Saturday, September 11, 2010

red red wings

Depending on how many cop shows take place where you live, you've either had (3 or more cop shows) or will have in the next few years (0-2 cop shows) Korean fried chicken.  The way Korean fried chicken is made, it's lightly floured and fried twice, and then sauced.  Double-frying - the same technique, minus the flouring of course, that you should use for French fries - results in a crispier final product that is more likely to stay crispy even when it's not piping hot, and furthermore is better able to stay crispy when moist.

The combination of the super-crispy chicken with sauce creates a texture you're familiar with from Chinese joints - not the ones that put the thick batter on everything they fry so that the sweet and sour shrimp is like big sponges soaking in sauce (goddamn you, food court), but places like P.F. Chang's that lightly batter and fry chunks of chicken before saucing them.  Same basic deal.  In Korea, whole chickens are chopped up into chunks and fried - but Korean chickens aren't factory-farmed like in the US of A, so they're smaller and better suited to, well, cooking and eating.  In the US, chicken parts make more sense, and those factory farms result in large, meaty wings, a chicken part that was usually discarded or used for stock until World War II.

Really, despite the transglutaminase and calcium alginate, despite the bacon beignets and coconut curry ice cream, what I think about the most, what I always circle around, is hamburgers, pizza, chicken wings, fruit, and cheese.  That's always been my way.  I'm not an embryonic pseudo-chef, I'm just a home cook who plays around with a few things.  At some point I expect I'll have a long entry on hot wings.

But right now, since I have this deep fryer, I wanted to try the Korean fried chicken method.  Specifically the method - Korean fried chicken is usually sauced with a gojujang sauce, which is cool, but I wanted to divorce the method from the flavor here.  I wanted to deal with the method on its own.

So I made red wings.

Hibiscus-marinated wings

I started by "brining" the wings overnight with hibiscus.  I literally did nothing more than put chicken wings in a Tupperware container with a handful of hibiscus flowers, and cover it all with water.  The splotches you see are where the wings were touching each other or the sides of the container.  The color is otherwise quite magenta.
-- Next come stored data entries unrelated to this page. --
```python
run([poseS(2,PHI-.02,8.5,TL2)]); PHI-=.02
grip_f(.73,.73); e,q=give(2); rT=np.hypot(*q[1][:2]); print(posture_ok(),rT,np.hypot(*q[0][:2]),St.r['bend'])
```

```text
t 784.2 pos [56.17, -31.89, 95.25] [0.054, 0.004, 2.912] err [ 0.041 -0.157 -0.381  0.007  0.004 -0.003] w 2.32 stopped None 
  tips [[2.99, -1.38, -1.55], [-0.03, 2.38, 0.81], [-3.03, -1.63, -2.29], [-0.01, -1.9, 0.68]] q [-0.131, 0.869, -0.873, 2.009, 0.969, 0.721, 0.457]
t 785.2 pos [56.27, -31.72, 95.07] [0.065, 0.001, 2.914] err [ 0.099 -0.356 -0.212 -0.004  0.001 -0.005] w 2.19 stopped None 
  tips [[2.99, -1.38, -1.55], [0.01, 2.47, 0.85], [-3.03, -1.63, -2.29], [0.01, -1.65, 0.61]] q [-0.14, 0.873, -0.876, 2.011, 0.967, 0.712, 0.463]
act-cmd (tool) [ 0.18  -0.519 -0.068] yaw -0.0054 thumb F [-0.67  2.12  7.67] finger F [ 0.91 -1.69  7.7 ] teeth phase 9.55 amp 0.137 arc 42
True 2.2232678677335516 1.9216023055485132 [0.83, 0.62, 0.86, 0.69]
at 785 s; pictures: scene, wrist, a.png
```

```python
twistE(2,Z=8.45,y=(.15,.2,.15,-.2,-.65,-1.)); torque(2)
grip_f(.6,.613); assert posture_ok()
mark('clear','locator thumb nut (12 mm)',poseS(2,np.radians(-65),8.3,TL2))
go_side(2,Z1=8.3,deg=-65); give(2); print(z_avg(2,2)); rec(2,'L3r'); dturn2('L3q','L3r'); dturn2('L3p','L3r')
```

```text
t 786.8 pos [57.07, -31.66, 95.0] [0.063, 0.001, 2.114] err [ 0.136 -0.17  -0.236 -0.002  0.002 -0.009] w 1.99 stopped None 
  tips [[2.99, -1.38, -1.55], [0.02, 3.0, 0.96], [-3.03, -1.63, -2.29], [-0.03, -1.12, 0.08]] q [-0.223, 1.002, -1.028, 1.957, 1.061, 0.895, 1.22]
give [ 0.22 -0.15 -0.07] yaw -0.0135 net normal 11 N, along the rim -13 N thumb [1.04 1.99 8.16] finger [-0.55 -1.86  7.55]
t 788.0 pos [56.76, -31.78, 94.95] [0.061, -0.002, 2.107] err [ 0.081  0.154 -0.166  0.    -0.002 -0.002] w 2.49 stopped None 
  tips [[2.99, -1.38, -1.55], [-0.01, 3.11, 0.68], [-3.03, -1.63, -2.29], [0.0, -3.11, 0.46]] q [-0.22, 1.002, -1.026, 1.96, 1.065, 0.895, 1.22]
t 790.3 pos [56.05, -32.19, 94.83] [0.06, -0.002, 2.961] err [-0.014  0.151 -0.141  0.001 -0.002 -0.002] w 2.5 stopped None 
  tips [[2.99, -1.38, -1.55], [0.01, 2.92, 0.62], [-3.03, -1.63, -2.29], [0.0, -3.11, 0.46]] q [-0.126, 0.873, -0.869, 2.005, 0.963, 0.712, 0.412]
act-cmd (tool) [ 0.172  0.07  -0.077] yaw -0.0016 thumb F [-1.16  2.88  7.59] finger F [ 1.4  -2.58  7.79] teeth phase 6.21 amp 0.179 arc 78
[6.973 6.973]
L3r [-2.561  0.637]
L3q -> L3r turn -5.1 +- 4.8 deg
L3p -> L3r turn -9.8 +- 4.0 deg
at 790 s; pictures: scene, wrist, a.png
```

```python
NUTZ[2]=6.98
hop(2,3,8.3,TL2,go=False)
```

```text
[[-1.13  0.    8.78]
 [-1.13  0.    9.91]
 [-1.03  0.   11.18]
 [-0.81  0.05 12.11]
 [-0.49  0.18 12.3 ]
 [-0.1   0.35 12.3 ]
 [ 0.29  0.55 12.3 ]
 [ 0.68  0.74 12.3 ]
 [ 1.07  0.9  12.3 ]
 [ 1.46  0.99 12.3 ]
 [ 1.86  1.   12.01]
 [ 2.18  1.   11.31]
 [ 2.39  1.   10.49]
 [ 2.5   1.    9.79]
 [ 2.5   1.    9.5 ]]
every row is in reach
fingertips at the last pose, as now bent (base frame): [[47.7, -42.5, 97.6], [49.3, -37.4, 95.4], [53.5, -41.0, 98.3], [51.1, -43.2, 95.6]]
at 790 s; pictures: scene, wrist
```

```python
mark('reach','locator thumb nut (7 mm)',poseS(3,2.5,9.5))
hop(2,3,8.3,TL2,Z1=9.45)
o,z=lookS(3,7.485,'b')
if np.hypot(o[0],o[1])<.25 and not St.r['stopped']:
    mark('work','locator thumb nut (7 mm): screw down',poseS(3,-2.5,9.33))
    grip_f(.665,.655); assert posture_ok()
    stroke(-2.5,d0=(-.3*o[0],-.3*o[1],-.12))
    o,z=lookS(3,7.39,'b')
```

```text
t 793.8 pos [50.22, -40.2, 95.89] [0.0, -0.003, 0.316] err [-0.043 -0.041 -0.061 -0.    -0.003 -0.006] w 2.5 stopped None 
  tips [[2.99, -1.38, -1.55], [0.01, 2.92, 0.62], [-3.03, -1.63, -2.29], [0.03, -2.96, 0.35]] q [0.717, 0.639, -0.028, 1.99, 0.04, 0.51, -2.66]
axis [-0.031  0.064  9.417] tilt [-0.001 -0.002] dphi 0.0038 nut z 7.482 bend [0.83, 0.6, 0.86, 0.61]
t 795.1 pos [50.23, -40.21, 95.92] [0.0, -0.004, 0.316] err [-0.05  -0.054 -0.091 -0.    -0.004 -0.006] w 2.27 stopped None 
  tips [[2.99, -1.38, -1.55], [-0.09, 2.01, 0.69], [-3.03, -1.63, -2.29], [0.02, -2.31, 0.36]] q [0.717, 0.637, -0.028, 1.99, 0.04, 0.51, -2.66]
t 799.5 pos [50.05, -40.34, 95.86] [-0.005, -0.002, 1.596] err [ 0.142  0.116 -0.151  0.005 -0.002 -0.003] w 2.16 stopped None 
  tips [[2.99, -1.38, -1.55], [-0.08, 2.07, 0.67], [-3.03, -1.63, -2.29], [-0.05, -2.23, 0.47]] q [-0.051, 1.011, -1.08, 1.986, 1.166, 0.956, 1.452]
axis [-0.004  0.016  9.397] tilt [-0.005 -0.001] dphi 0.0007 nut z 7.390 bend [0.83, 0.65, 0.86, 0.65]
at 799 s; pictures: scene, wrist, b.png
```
Hibiscus-marinated wings, first fry

The wings after their first fry.  They have more color than it looks here; this time of year I don't have much sunlight in the house until much later in the day (it's 1pm as I type this and the sun hasn't hit my deck yet).  That said, in the end the hibiscus didn't contribute anything of note.

Hibiscus-marinated wings, double-fried and sauced

The wings after their second fry, with sauce.

The sauce is very very red.  I pureed watermelon chunks with watermelon rind that had been pickled with Kool Aid; strained that, and cooked it down until it was a thick sauce; strained that, and added Tabasco sauce, ginger, allspice, and cinnamon.  The result is a bright red sweet and sour sauce with a burn that is primarily ginger with other spice notes and a little chile heat.